First Impressions: Share Your Care by Helen Ganya

The roots of most family trees sprawl across the lawn of time and deep into the earth. Out of sight is often out of mind, of course, with many folks content to ignore the unseen unless and until a storm of some kind topples said tree.

For Brighton-based Helen Ganya, who was raised in Singapore, her Scottish-Thai ancestry has long been a source of consternation; it made her feel like an outsider everywhere she went. As she sings on “Mirror,” a track from her 2017 Consume Me album, “The white man sees me Asian, the Asian sees me white.” Or, as she explained in an interview that same year, “I don’t feel fully ingrained in British culture because I wasn’t brought up in it. I understand bits but then I grew up in a country neither of my parents are from. So I have a fragmented sense of what my identity is.” That fractured mindset began to heal itself whole during the early COVID years, when nonsensical anti-Asian sentiment bubbled to the fore. 

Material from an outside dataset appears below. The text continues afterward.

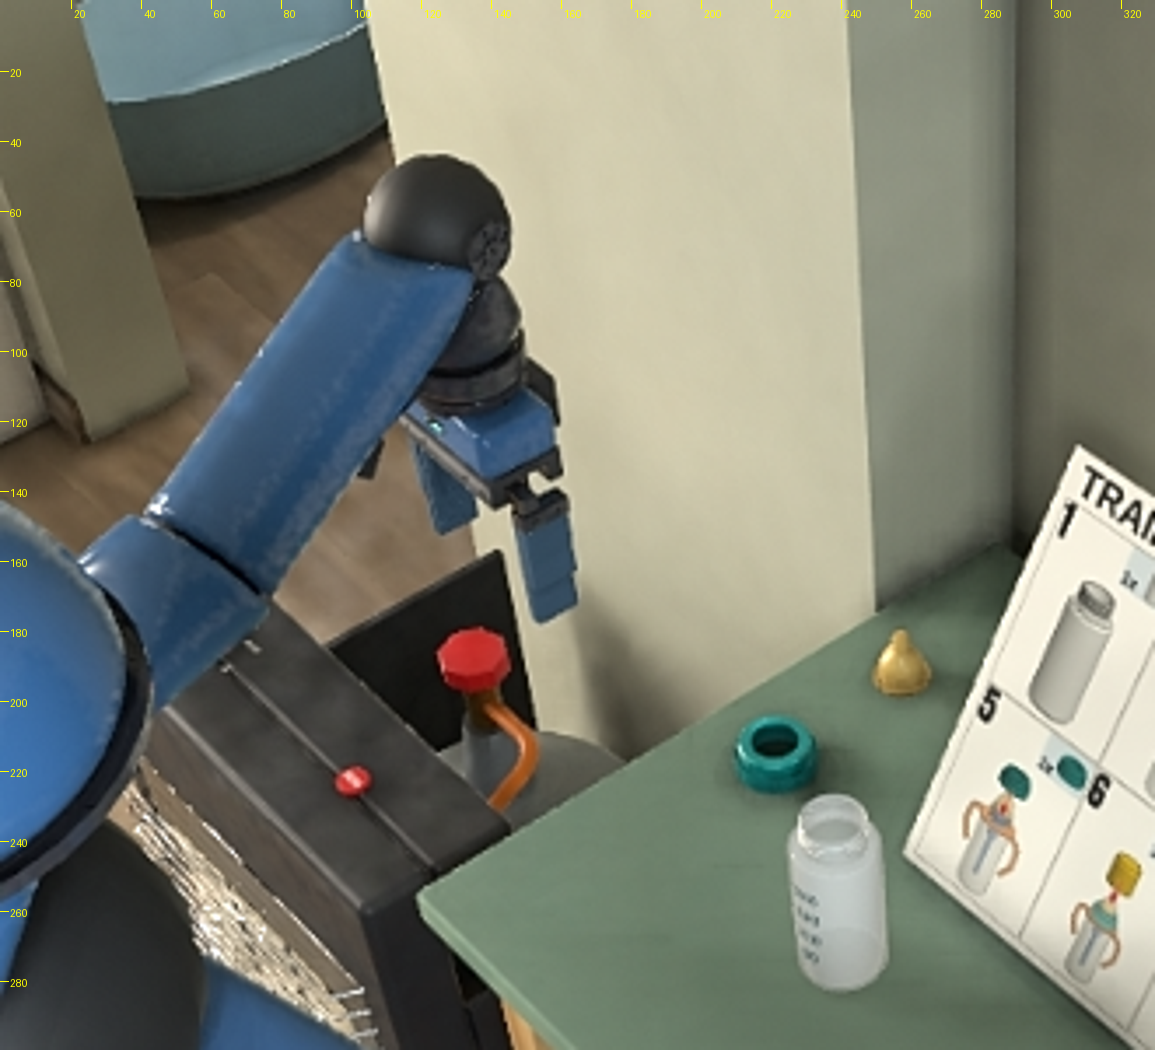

Then, in 2021, her Thai grandmother—whom she regularly visited during her childhood summers—died. In addition to mourning her, Ganya found herself pondering her links to Thailand. The press release quotes her as saying, “I got my diary and wrote every single memory of my time as a child in Thailand, spending time with her, my grandad, my aunts and cousins and everything. I had these snapshots of memories that I just wrote down because I just suddenly panicked: it was like, who am I, then?”

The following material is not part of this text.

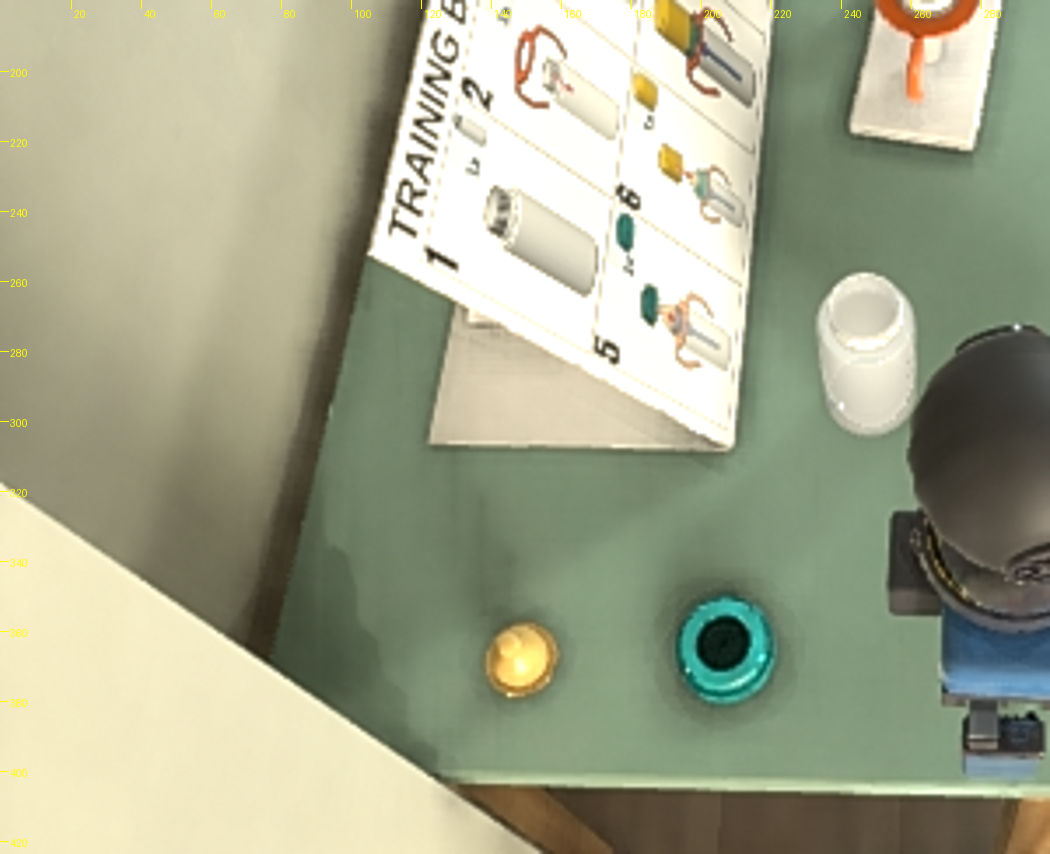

Share Your Care is the result. It’s a startlingly original work that embraces her heritage while remaining fully footed in the arty world envisioned by such trailblazers as Kate Bush. The title track, for instance, blends both into a distinctive musical hue while relating her trips to her grandfather’s grave with her mother, aunts and grandmother. The moody “Mekong,” for its part, overflows with questions about her forebears that will now, sadly, go unanswered; it’s stark yet lush, and so very human. The compelling “Fortune” pays tribute to her mother, while “Horizon” references a dream that reunited her with her grandmother. The rhythmic “Morlam Plearn,” an instrumental, is a dance-floor treat, simultaneously foreboding and fun. The lone song sung in Thai, “Barn Nork,” leans on the Thai phrase for “outsider” that her extended family sometimes directed her way. “Hell Money” wonders whether money troubles follow us into the afterlife, while an electronica-derived—and hypnotic—rhythm marches through “Chaiyo!,” bringing with it references to superstitions and reincarnation.

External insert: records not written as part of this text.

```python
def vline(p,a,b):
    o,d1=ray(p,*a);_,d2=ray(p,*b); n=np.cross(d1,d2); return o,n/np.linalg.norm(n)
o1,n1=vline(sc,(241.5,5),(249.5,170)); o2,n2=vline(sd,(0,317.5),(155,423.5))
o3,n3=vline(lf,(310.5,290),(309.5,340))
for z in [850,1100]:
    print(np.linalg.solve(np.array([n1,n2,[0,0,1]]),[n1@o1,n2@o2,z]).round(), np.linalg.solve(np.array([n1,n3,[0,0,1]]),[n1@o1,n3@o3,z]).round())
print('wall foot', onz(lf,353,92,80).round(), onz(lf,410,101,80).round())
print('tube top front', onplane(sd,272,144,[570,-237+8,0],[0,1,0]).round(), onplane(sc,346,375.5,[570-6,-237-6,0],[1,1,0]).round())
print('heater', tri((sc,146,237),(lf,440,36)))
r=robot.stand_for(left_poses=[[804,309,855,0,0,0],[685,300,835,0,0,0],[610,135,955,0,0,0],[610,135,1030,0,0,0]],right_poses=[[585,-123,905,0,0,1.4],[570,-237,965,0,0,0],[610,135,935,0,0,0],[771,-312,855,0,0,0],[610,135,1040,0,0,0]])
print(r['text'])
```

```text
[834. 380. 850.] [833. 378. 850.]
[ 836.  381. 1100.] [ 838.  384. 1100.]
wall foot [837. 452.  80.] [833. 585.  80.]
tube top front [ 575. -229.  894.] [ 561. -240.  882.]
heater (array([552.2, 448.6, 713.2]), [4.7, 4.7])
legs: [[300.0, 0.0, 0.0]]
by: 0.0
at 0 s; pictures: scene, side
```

Nothing quite prepares for the closing “Myrna,” an imagined conversation with her granddad that finds British-Nigerian musician Tony Njoku playing the part of the patriarch. It’s a moving song that, as the album as a whole, blends the best of all worlds. In short, Ganya’s Share Your Care is an arty endeavor that mines both the heart and memory. It’s filled with percolating melodies and rhythms and, above all, Ganya’s mesmerizing vocals. Play it once and you’ll play it again, guaranteed.